¿Cerebro líquido? Descubren el increíble sistema de supervivencia de los monos araña de Yucatán

Científicos descubren que los monos araña desarrollan un cerebro líquido, un sistema donde la cooperación del grupo permite encontrar alimento en la selva.

En la selva de la Península de Yucatán, los monos araña están revelando una forma sorprendente de inteligencia. Investigadores de la UNAM, en colaboración con universidades del Reino Unido, descubrieron que estos primates funcionan como un “cerebro líquido”, un sistema donde la información se comparte entre individuos y el grupo toma decisiones colectivas. Este comportamiento permite que los monos encuentren alimento, se adapten al entorno y respondan a cambios en la selva con una eficiencia notable. El estudio ofrece una nueva forma de entender la inteligencia colectiva en animales y cómo la cooperación puede convertirse en una poderosa estrategia de supervivencia.

Cuando la selva piensa en colectivo: el cerebro líquido de los monos araña

El concepto de cerebro líquido describe sistemas en los que la inteligencia no depende de un solo individuo, sino de la interacción entre muchos. En el caso de los monos araña (Ateles geoffroyi), cada miembro del grupo actúa como un explorador que obtiene información del entorno.

monos araña yucatan

La investigación fue dirigida por el doctor Gabriel Ramos Fernández, del Instituto de Investigaciones en Matemáticas Aplicadas y Sistemas de la UNAM, con la colaboración del Instituto de Física y científicos de las universidades de St Andrews y Edimburgo en Escocia. Los resultados muestran que la inteligencia emerge de la red de interacciones del grupo, permitiendo que los monos accedan a más recursos de los que encontrarían de forma individual.

Cuando separarse es la clave para sobrevivir

Los monos araña tienen una organización social conocida como dinámica de fisión-fusión, un comportamiento que consiste en formar y disolver subgrupos con frecuencia. Durante el día, pequeños grupos se separan para buscar alimento en diferentes zonas de la selva.

Más tarde, estos subgrupos vuelven a reunirse. En ese momento ocurre algo clave: la información sobre la ubicación de árboles frutales o zonas seguras se comparte entre los individuos. Gracias a este proceso, el grupo puede aprovechar mejor los recursos disponibles y desplazarse de manera eficiente por su territorio.

La selva de Yucatán se convirtió en un laboratorio natural

El trabajo de campo se realizó entre 2012 y 2017 en el área natural protegida Otoch Ma’ax yetel Kooh, ubicada en Punta Laguna, Yucatán. Durante jornadas de cuatro a ocho horas, los investigadores registraron cada 20 minutos la composición de los subgrupos, su ubicación y la disponibilidad de alimento.

Para analizar los datos se utilizaron modelos matemáticos avanzados y software especializado, incluyendo herramientas como complejos simpliciales y homología persistente.
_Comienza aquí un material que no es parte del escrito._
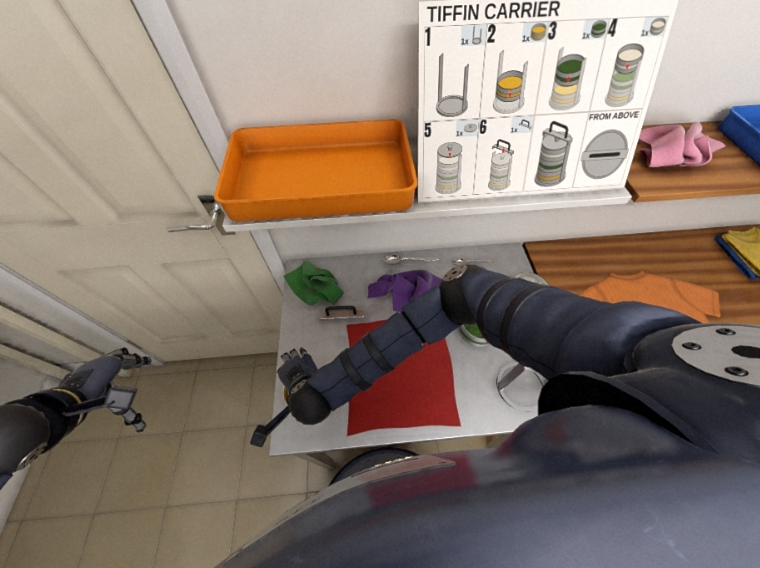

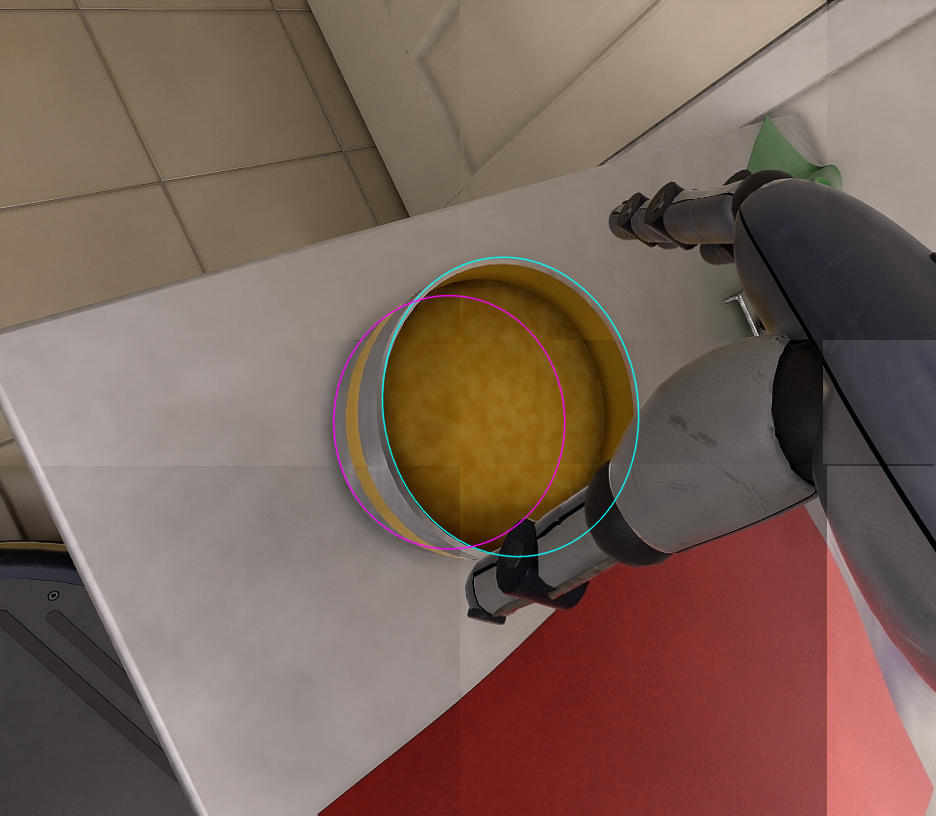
Estas metodologías permitieron identificar patrones de interacción entre los monos y comprender cómo la información circula dentro del grupo, creando una red colectiva de conocimiento sobre el territorio.

Cómo el grupo decide sin tener un líder

Uno de los hallazgos más interesantes del estudio es que la movilidad y el conocimiento del entorno influyen más que la edad o el sexo en el liderazgo del grupo. Cualquier individuo adulto puede convertirse en guía temporal si posee información útil, como la ubicación de un árbol con frutos.

Este sistema flexible permite que las decisiones surjan de manera natural a partir de la experiencia acumulada de los individuos. En temporadas de sequía, cuando el alimento es más escaso, esta red de intercambio de información se vuelve aún más importante, ya que facilita que el grupo encuentre nuevas fuentes de alimento en un entorno cambiante.

El descubrimiento del cerebro líquido de los monos araña en Yucatán revela que la inteligencia en la naturaleza puede surgir de la cooperación y del intercambio constante de información entre individuos. Gracias a su dinámica social y a su capacidad de compartir conocimiento, estos primates logran adaptarse a un entorno complejo y en constante transformación. El estudio no sólo amplía la comprensión científica sobre el comportamiento animal, sino que también muestra cómo la colaboración puede convertirse en una herramienta esencial para sobrevivir en la selva. Ante un ecosistema que enfrenta presiones cada vez mayores, comprender estos sistemas naturales plantea una pregunta importante: ¿cuántos secretos sobre la inteligencia colectiva siguen ocultos en los bosques del planeta?